Gorgi was previously married to lawyer Justin Quill. In October 2009, she married Ballarat businessman Simon Coghlan. In July 2010, Coghlan announced on The Circle that she was pregnant with her first baby and she gave birth to a daughter on 30 December 2010.

==Career==
Prior to joining Network Ten Coghlan was the Melbourne reporter and travel presenter for Today and for National Nine News on the Nine Network. Coghlan joined Today in 2004 after working on programmes for community television station Channel 31 in Melbourne. Coghlan worked at Channel 31 on the news and current affairs program C News in Melbourne, where she presented the news and worked as a reporter.

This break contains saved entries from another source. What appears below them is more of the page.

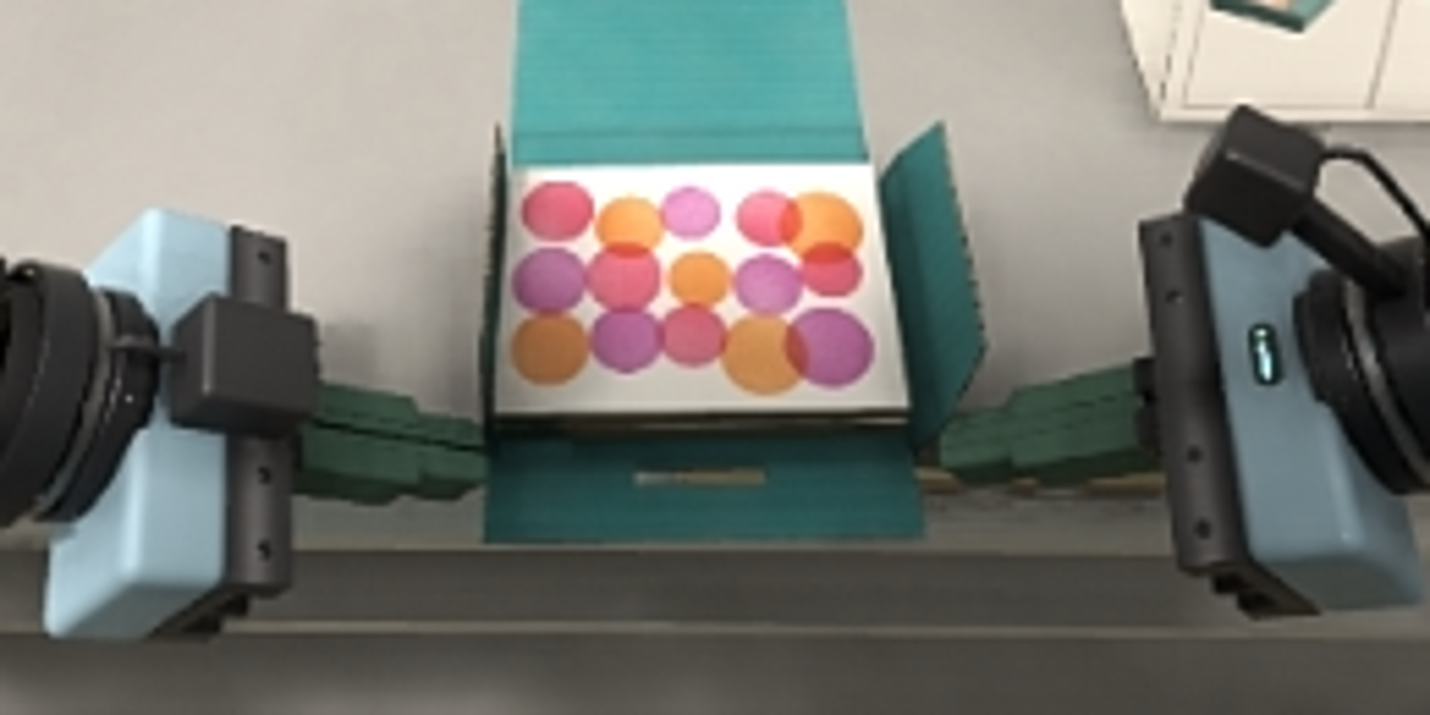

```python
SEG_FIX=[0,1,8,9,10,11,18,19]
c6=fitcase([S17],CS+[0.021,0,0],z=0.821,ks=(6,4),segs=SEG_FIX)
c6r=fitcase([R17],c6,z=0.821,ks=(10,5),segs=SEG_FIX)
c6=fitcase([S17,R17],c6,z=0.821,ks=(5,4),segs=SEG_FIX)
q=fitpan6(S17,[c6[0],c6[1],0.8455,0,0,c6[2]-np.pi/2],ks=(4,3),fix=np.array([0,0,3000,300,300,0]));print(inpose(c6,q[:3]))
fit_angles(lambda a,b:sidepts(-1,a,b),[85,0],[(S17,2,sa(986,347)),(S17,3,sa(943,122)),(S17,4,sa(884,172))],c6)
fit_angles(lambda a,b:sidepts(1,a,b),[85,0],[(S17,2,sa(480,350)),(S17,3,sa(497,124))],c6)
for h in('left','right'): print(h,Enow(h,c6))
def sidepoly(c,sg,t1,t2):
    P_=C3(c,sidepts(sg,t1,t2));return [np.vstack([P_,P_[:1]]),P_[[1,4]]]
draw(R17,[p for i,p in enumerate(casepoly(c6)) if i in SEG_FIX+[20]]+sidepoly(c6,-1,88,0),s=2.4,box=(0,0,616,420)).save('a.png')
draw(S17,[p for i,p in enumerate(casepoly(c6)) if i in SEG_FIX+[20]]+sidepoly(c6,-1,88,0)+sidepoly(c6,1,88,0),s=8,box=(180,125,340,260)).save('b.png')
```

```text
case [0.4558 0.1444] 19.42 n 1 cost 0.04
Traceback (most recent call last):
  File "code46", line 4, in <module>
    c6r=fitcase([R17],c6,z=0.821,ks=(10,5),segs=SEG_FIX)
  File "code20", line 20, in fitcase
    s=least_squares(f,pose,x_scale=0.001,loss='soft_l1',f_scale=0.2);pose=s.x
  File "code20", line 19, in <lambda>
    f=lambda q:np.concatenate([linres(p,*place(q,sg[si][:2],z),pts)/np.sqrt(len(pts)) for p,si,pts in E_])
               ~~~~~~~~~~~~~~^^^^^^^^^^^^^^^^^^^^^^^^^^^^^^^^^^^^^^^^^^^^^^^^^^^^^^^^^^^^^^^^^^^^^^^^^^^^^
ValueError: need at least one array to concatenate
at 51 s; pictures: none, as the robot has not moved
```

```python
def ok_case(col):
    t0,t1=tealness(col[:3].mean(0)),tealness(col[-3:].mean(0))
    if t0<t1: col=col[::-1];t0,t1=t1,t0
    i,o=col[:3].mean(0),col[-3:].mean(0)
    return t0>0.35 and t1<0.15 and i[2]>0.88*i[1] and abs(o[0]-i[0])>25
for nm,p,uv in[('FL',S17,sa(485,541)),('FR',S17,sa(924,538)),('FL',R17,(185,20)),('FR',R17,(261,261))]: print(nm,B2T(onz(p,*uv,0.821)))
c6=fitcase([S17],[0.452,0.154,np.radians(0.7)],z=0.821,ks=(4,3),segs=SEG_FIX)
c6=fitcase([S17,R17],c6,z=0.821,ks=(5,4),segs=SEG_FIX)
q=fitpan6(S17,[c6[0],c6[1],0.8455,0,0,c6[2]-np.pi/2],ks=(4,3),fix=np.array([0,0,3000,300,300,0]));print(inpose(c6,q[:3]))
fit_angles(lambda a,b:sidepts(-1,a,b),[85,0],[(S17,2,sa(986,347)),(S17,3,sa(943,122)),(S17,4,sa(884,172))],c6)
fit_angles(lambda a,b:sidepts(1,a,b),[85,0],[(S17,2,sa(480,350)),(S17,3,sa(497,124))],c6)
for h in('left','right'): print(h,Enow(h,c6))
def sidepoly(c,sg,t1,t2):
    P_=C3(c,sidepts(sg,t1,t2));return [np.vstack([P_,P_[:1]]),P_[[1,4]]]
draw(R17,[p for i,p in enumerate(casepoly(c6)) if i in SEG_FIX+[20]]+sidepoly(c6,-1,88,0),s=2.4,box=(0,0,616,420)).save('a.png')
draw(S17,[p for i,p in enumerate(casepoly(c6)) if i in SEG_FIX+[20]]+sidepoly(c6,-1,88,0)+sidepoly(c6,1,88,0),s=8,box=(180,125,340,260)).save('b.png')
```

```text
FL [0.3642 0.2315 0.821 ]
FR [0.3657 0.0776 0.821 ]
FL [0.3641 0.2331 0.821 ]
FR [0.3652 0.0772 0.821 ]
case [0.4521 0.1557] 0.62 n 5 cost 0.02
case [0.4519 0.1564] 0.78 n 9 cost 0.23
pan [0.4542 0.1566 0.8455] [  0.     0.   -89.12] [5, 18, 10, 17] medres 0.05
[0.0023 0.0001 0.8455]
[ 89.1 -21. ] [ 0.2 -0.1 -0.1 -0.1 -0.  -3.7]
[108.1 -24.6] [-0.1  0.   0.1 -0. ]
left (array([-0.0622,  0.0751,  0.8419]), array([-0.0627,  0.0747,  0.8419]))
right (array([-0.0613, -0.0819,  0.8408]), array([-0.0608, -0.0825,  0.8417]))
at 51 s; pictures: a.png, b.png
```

During her time at the Nine Network, she was also the Melbourne reporter for National Nine News Early Edition and worked as a reporter on National Nine News in Melbourne. She has also filled in presenting the weather on Today for Steven Jacobs. She resigned from Today in December 2008.

In 2010, Network Ten announced Coghlan as host of the new morning show The Circle alongside Denise Drysdale, Yumi Stynes and Chrissie Swan. Coghlan is also a fill-in presenter for Carrie Bickmore on The Project. Colin Lane replaced Coghlan on The Circle whilst she was on maternity leave. She was also a weekly radio social commentator on 3AW Afternoons with Denis Walter.

In addition to her teaching and television careers, Coghlan is a trained professional singer and has appeared in numerous professional musicals and televised concerts. She has had parts in the long running Queen musical "We Will Rock You", "Carols By Candlelight" (2006, 2007 & 2008) and the Nine Network's The Singing Bee and ABBAMANIA. As Gorgi Quill, she released a solo album, Edward, on CD (Sound Vault Records, SV0535) dedicated to her late grandfather, who inspired her love of singing and music.

In February 2015, Coghlan was announced as Carrie Bickmore's replacement on The Project during Carrie's maternity leave. She has previously been a panelist and fill-in host. Coghlan announced on 27 July 2021 that she would be stepping away from the show after 10 years.

In 2019, Coghlan was revealed to be the 'Monster' on The Masked Singer Australia and was placed third on the show.

Coghlan has been a regular fill-in presenter on ABC Radio Melbourne, hosting Breakfast, The Conversation Hour, Afternoons and The Friday Revue.